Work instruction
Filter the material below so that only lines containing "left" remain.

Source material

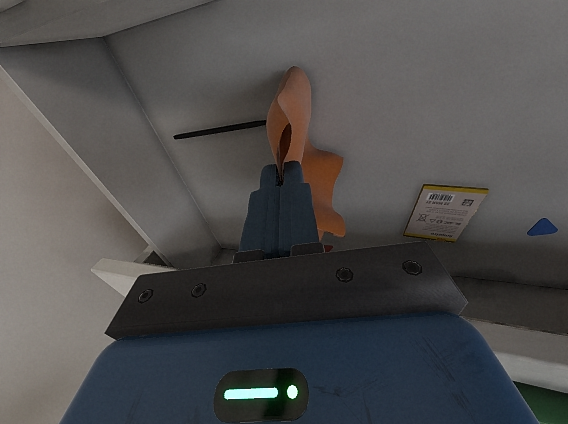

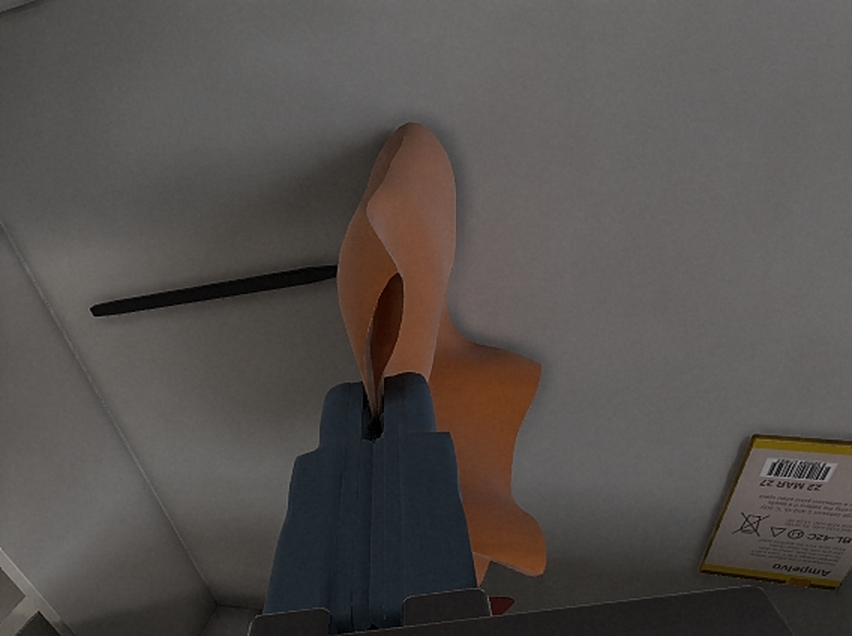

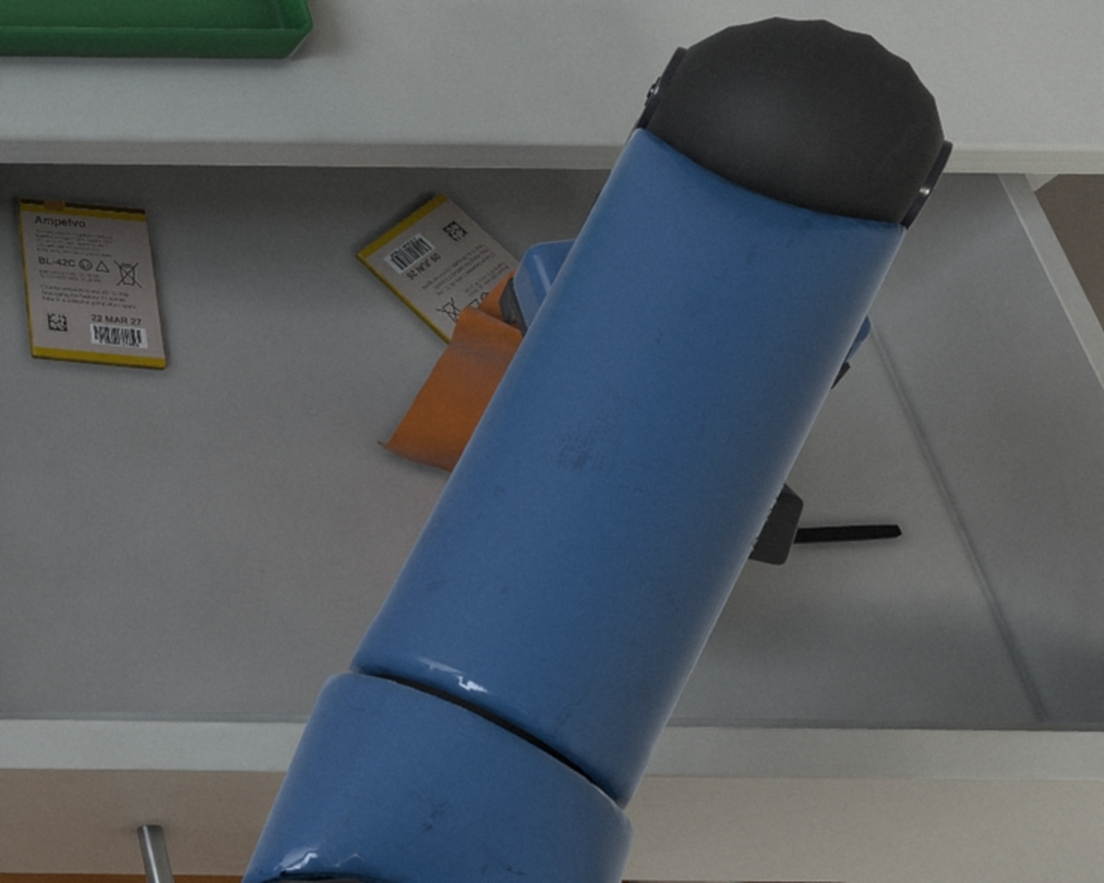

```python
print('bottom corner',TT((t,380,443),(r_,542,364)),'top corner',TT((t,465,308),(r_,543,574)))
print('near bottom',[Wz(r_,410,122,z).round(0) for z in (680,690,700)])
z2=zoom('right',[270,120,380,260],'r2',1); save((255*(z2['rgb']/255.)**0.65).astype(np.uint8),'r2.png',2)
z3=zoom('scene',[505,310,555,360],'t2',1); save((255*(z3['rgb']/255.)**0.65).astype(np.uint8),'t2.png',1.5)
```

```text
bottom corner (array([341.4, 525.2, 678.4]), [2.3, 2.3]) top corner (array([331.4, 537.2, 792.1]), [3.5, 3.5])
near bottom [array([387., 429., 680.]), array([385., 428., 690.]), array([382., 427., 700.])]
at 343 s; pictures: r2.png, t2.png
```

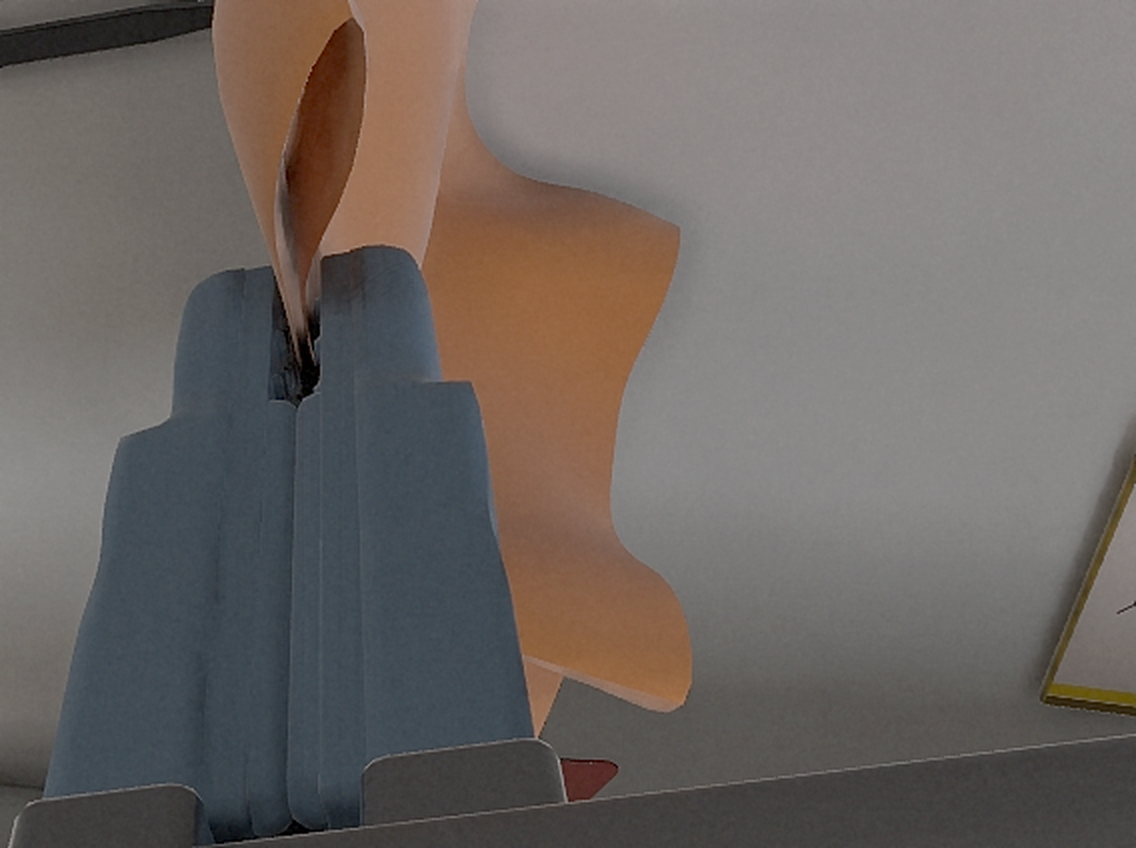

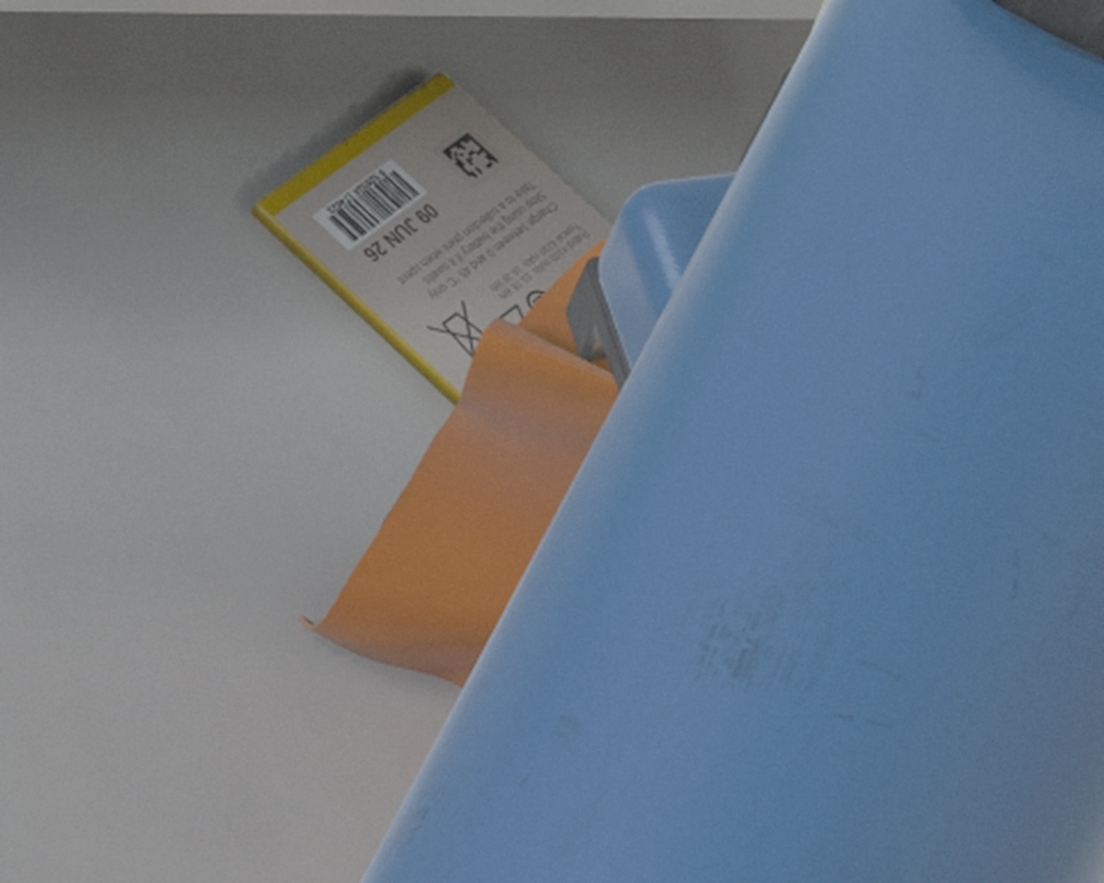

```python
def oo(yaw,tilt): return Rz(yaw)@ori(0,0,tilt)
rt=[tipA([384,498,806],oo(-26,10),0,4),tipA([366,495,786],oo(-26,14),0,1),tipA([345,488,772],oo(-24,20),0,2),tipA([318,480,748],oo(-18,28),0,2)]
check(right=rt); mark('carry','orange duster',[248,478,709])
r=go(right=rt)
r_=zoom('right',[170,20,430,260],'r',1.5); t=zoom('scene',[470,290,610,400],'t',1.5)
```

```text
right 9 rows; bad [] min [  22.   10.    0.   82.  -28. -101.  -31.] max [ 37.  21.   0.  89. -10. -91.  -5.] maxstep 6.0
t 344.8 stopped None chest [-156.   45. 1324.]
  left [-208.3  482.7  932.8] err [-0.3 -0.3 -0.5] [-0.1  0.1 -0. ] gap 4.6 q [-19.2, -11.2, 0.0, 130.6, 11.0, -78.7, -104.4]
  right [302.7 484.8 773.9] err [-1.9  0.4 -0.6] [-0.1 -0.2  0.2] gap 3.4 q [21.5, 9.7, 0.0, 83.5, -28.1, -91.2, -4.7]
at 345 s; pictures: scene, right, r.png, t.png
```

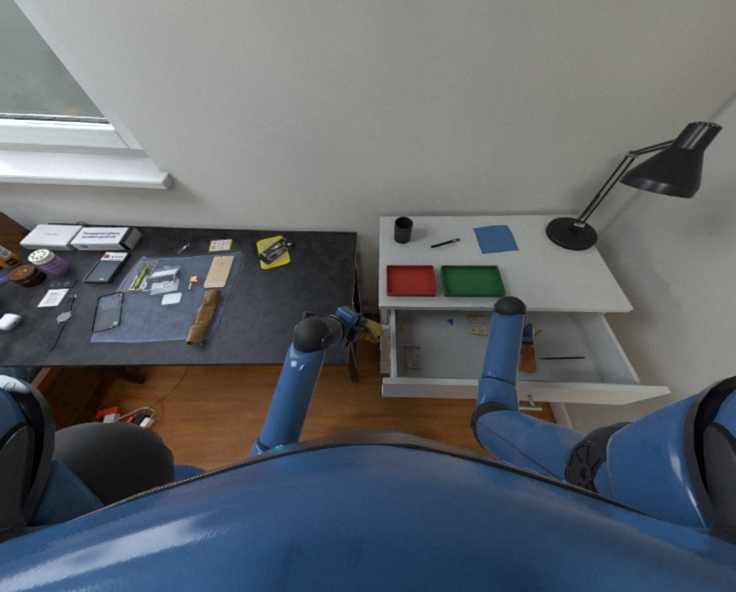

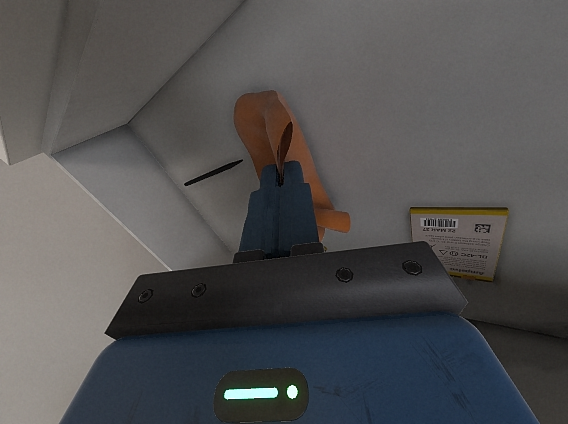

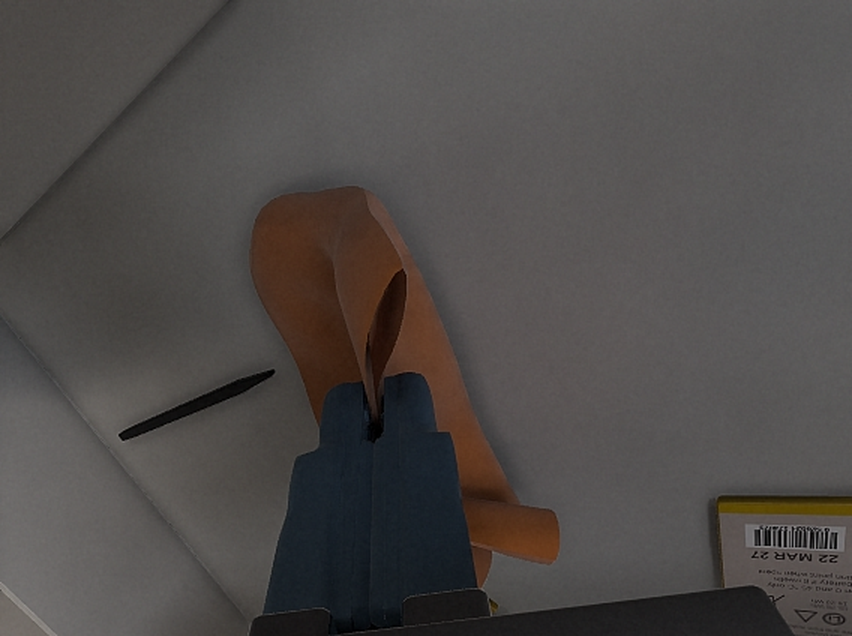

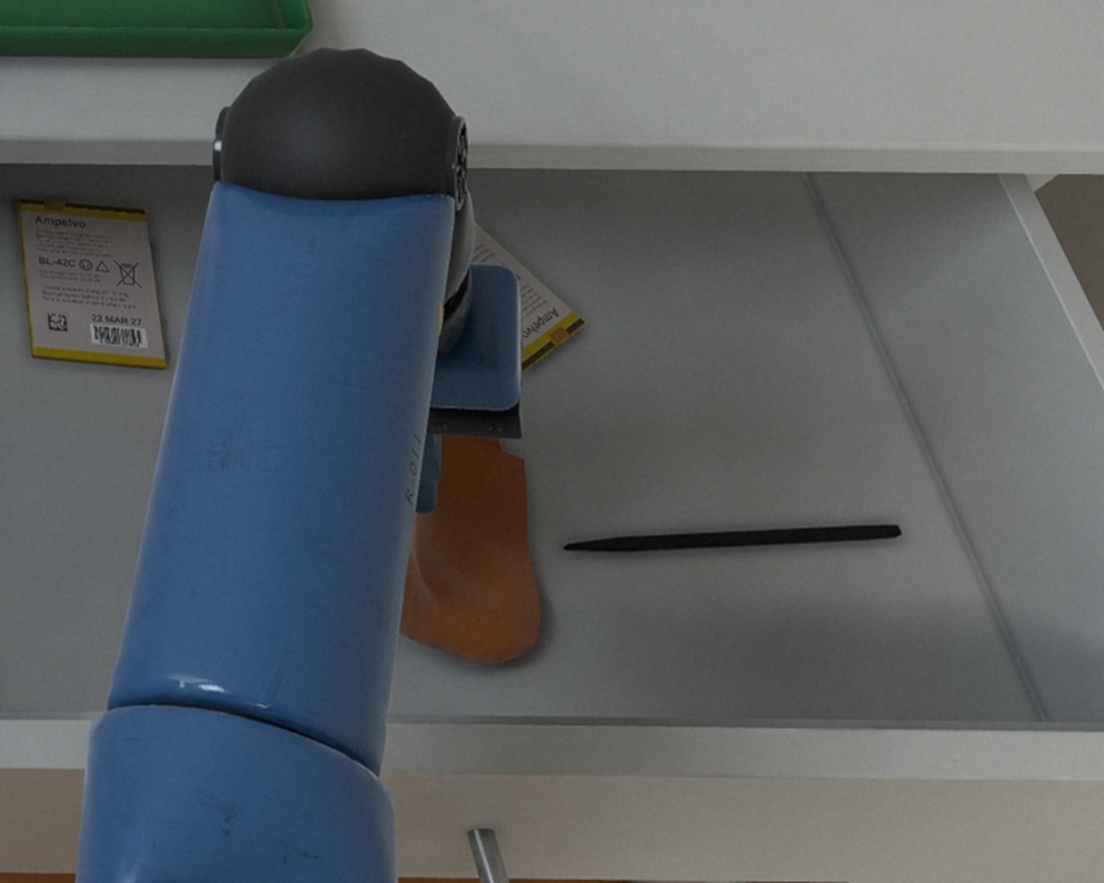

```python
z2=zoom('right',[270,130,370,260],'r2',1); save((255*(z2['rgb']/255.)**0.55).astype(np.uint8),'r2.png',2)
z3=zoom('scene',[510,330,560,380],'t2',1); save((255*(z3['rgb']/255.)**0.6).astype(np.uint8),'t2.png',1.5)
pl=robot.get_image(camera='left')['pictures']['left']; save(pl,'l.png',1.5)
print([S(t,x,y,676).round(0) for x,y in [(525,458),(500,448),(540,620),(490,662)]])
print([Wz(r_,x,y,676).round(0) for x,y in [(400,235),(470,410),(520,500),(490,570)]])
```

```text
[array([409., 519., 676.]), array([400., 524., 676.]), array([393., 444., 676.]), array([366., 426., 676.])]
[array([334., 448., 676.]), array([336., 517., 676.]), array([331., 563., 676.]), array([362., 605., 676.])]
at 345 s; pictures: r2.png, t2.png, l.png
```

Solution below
  left [-208.3  482.7  932.8] err [-0.3 -0.3 -0.5] [-0.1  0.1 -0. ] gap 4.6 q [-19.2, -11.2, 0.0, 130.6, 11.0, -78.7, -104.4]
pl=robot.get_image(camera='left')['pictures']['left']; save(pl,'l.png',1.5)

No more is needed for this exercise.